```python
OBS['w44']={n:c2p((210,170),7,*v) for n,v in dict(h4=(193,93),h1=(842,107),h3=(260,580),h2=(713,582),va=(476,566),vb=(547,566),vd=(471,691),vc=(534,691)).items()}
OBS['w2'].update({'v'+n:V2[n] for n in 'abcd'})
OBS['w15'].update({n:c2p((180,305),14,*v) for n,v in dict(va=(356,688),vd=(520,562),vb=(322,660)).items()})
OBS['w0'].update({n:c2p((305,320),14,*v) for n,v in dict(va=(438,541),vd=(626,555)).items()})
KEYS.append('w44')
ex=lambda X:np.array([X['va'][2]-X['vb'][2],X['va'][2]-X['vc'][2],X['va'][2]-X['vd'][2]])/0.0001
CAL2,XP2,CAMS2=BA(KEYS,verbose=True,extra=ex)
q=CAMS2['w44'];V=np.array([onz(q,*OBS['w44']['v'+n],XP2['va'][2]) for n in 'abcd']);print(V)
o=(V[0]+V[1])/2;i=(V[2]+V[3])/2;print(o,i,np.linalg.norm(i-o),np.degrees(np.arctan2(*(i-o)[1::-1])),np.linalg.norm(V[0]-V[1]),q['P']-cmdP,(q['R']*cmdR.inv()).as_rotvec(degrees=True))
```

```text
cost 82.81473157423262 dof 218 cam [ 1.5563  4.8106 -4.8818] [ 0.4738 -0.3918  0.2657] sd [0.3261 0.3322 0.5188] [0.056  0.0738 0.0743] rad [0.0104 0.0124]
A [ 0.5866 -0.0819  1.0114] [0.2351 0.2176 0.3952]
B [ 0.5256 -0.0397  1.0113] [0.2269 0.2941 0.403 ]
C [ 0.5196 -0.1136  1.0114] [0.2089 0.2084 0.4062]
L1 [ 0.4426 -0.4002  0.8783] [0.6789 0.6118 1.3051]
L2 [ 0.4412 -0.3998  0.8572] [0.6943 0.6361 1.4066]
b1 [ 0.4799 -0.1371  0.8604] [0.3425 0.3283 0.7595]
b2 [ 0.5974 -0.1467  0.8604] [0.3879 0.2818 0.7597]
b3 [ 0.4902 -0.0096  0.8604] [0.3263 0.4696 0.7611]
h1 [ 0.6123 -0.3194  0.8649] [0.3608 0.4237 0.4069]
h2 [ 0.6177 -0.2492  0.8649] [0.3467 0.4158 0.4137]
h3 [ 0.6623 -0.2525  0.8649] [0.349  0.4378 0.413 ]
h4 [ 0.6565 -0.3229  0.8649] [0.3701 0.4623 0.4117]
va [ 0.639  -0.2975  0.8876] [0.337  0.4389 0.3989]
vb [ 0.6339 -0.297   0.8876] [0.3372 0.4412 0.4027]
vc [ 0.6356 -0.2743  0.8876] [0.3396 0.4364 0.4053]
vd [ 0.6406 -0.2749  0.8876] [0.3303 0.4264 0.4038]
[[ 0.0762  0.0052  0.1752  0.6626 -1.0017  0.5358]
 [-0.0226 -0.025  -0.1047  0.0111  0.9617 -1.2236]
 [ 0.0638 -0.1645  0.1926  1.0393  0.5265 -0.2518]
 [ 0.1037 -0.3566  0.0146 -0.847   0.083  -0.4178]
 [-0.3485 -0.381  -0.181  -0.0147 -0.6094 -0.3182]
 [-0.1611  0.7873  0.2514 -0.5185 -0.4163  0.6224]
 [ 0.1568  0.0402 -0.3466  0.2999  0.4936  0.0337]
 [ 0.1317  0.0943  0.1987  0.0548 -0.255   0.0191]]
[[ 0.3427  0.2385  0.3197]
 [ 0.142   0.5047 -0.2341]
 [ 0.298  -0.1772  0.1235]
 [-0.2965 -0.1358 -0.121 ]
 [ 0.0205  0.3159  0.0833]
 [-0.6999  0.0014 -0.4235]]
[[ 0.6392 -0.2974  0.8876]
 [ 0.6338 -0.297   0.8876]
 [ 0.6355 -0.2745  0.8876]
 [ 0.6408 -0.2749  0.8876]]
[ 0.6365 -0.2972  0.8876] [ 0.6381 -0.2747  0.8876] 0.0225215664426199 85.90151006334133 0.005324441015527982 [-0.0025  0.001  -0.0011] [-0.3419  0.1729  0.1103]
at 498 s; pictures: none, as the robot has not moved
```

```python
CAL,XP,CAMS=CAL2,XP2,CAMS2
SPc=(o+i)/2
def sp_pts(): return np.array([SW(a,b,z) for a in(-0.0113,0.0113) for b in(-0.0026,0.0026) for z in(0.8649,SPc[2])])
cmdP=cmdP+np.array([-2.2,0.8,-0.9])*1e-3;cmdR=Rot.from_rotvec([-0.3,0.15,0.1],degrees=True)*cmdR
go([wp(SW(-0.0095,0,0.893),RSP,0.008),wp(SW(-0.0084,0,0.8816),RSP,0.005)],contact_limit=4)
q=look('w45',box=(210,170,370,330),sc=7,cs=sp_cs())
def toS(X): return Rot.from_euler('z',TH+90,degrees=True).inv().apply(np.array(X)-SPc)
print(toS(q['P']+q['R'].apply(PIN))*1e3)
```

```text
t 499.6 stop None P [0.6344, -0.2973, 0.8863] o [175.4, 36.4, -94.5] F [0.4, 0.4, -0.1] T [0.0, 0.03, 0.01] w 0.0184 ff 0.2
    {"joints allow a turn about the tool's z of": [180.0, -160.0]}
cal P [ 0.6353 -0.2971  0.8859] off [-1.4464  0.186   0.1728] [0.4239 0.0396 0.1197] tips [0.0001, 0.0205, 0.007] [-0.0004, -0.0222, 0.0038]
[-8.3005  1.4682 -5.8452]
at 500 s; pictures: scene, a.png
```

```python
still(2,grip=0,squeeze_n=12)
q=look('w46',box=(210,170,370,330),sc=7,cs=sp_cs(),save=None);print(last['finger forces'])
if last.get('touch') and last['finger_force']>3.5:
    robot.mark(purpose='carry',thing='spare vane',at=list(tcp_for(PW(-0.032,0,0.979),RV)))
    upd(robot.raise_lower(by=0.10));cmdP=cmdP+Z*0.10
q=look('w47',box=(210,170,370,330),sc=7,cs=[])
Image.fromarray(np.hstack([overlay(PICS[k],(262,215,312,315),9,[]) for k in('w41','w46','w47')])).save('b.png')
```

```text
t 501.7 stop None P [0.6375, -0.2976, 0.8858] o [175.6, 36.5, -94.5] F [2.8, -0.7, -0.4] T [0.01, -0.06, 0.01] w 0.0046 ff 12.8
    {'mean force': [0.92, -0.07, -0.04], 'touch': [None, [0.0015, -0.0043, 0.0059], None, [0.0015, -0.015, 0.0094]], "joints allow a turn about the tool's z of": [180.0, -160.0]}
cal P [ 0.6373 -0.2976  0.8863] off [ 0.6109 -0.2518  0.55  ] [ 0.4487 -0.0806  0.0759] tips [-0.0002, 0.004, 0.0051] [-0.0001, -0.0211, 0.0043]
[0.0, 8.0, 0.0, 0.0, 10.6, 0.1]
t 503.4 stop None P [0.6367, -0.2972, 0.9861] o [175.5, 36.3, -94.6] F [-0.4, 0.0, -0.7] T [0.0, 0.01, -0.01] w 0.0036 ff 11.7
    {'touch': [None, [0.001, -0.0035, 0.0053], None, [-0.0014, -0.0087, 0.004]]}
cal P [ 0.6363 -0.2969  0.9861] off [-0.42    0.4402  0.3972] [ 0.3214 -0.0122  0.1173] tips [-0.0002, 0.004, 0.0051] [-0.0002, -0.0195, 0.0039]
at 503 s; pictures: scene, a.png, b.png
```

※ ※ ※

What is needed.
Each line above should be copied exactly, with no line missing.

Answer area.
```python
OBS['w44']={n:c2p((210,170),7,*v) for n,v in dict(h4=(193,93),h1=(842,107),h3=(260,580),h2=(713,582),va=(476,566),vb=(547,566),vd=(471,691),vc=(534,691)).items()}
OBS['w2'].update({'v'+n:V2[n] for n in 'abcd'})
OBS['w15'].update({n:c2p((180,305),14,*v) for n,v in dict(va=(356,688),vd=(520,562),vb=(322,660)).items()})
OBS['w0'].update({n:c2p((305,320),14,*v) for n,v in dict(va=(438,541),vd=(626,555)).items()})
KEYS.append('w44')
ex=lambda X:np.array([X['va'][2]-X['vb'][2],X['va'][2]-X['vc'][2],X['va'][2]-X['vd'][2]])/0.0001
CAL2,XP2,CAMS2=BA(KEYS,verbose=True,extra=ex)
q=CAMS2['w44'];V=np.array([onz(q,*OBS['w44']['v'+n],XP2['va'][2]) for n in 'abcd']);print(V)
o=(V[0]+V[1])/2;i=(V[2]+V[3])/2;print(o,i,np.linalg.norm(i-o),np.degrees(np.arctan2(*(i-o)[1::-1])),np.linalg.norm(V[0]-V[1]),q['P']-cmdP,(q['R']*cmdR.inv()).as_rotvec(degrees=True))
```

```text
cost 82.81473157423262 dof 218 cam [ 1.5563  4.8106 -4.8818] [ 0.4738 -0.3918  0.2657] sd [0.3261 0.3322 0.5188] [0.056  0.0738 0.0743] rad [0.0104 0.0124]
A [ 0.5866 -0.0819  1.0114] [0.2351 0.2176 0.3952]
B [ 0.5256 -0.0397  1.0113] [0.2269 0.2941 0.403 ]
C [ 0.5196 -0.1136  1.0114] [0.2089 0.2084 0.4062]
L1 [ 0.4426 -0.4002  0.8783] [0.6789 0.6118 1.3051]
L2 [ 0.4412 -0.3998  0.8572] [0.6943 0.6361 1.4066]
b1 [ 0.4799 -0.1371  0.8604] [0.3425 0.3283 0.7595]
b2 [ 0.5974 -0.1467  0.8604] [0.3879 0.2818 0.7597]
b3 [ 0.4902 -0.0096  0.8604] [0.3263 0.4696 0.7611]
h1 [ 0.6123 -0.3194  0.8649] [0.3608 0.4237 0.4069]
h2 [ 0.6177 -0.2492  0.8649] [0.3467 0.4158 0.4137]
h3 [ 0.6623 -0.2525  0.8649] [0.349  0.4378 0.413 ]
h4 [ 0.6565 -0.3229  0.8649] [0.3701 0.4623 0.4117]
va [ 0.639  -0.2975  0.8876] [0.337  0.4389 0.3989]
vb [ 0.6339 -0.297   0.8876] [0.3372 0.4412 0.4027]
vc [ 0.6356 -0.2743  0.8876] [0.3396 0.4364 0.4053]
vd [ 0.6406 -0.2749  0.8876] [0.3303 0.4264 0.4038]
[[ 0.0762  0.0052  0.1752  0.6626 -1.0017  0.5358]
 [-0.0226 -0.025  -0.1047  0.0111  0.9617 -1.2236]
 [ 0.0638 -0.1645  0.1926  1.0393  0.5265 -0.2518]
 [ 0.1037 -0.3566  0.0146 -0.847   0.083  -0.4178]
 [-0.3485 -0.381  -0.181  -0.0147 -0.6094 -0.3182]
 [-0.1611  0.7873  0.2514 -0.5185 -0.4163  0.6224]
 [ 0.1568  0.0402 -0.3466  0.2999  0.4936  0.0337]
 [ 0.1317  0.0943  0.1987  0.0548 -0.255   0.0191]]
[[ 0.3427  0.2385  0.3197]
 [ 0.142   0.5047 -0.2341]
 [ 0.298  -0.1772  0.1235]
 [-0.2965 -0.1358 -0.121 ]
 [ 0.0205  0.3159  0.0833]
 [-0.6999  0.0014 -0.4235]]
[[ 0.6392 -0.2974  0.8876]
 [ 0.6338 -0.297   0.8876]
 [ 0.6355 -0.2745  0.8876]
 [ 0.6408 -0.2749  0.8876]]
[ 0.6365 -0.2972  0.8876] [ 0.6381 -0.2747  0.8876] 0.0225215664426199 85.90151006334133 0.005324441015527982 [-0.0025  0.001  -0.0011] [-0.3419  0.1729  0.1103]
at 498 s; pictures: none, as the robot has not moved
```

```python
CAL,XP,CAMS=CAL2,XP2,CAMS2
SPc=(o+i)/2
def sp_pts(): return np.array([SW(a,b,z) for a in(-0.0113,0.0113) for b in(-0.0026,0.0026) for z in(0.8649,SPc[2])])
cmdP=cmdP+np.array([-2.2,0.8,-0.9])*1e-3;cmdR=Rot.from_rotvec([-0.3,0.15,0.1],degrees=True)*cmdR
go([wp(SW(-0.0095,0,0.893),RSP,0.008),wp(SW(-0.0084,0,0.8816),RSP,0.005)],contact_limit=4)
q=look('w45',box=(210,170,370,330),sc=7,cs=sp_cs())
def toS(X): return Rot.from_euler('z',TH+90,degrees=True).inv().apply(np.array(X)-SPc)
print(toS(q['P']+q['R'].apply(PIN))*1e3)
```

```text
t 499.6 stop None P [0.6344, -0.2973, 0.8863] o [175.4, 36.4, -94.5] F [0.4, 0.4, -0.1] T [0.0, 0.03, 0.01] w 0.0184 ff 0.2
    {"joints allow a turn about the tool's z of": [180.0, -160.0]}
cal P [ 0.6353 -0.2971  0.8859] off [-1.4464  0.186   0.1728] [0.4239 0.0396 0.1197] tips [0.0001, 0.0205, 0.007] [-0.0004, -0.0222, 0.0038]
[-8.3005  1.4682 -5.8452]
at 500 s; pictures: scene, a.png
```

```python
still(2,grip=0,squeeze_n=12)
q=look('w46',box=(210,170,370,330),sc=7,cs=sp_cs(),save=None);print(last['finger forces'])
if last.get('touch') and last['finger_force']>3.5:
    robot.mark(purpose='carry',thing='spare vane',at=list(tcp_for(PW(-0.032,0,0.979),RV)))
    upd(robot.raise_lower(by=0.10));cmdP=cmdP+Z*0.10
q=look('w47',box=(210,170,370,330),sc=7,cs=[])
Image.fromarray(np.hstack([overlay(PICS[k],(262,215,312,315),9,[]) for k in('w41','w46','w47')])).save('b.png')
```

```text
t 501.7 stop None P [0.6375, -0.2976, 0.8858] o [175.6, 36.5, -94.5] F [2.8, -0.7, -0.4] T [0.01, -0.06, 0.01] w 0.0046 ff 12.8
    {'mean force': [0.92, -0.07, -0.04], 'touch': [None, [0.0015, -0.0043, 0.0059], None, [0.0015, -0.015, 0.0094]], "joints allow a turn about the tool's z of": [180.0, -160.0]}
cal P [ 0.6373 -0.2976  0.8863] off [ 0.6109 -0.2518  0.55  ] [ 0.4487 -0.0806  0.0759] tips [-0.0002, 0.004, 0.0051] [-0.0001, -0.0211, 0.0043]
[0.0, 8.0, 0.0, 0.0, 10.6, 0.1]
t 503.4 stop None P [0.6367, -0.2972, 0.9861] o [175.5, 36.3, -94.6] F [-0.4, 0.0, -0.7] T [0.0, 0.01, -0.01] w 0.0036 ff 11.7
    {'touch': [None, [0.001, -0.0035, 0.0053], None, [-0.0014, -0.0087, 0.004]]}
cal P [ 0.6363 -0.2969  0.9861] off [-0.42    0.4402  0.3972] [ 0.3214 -0.0122  0.1173] tips [-0.0002, 0.004, 0.0051] [-0.0002, -0.0195, 0.0039]
at 503 s; pictures: scene, a.png, b.png
```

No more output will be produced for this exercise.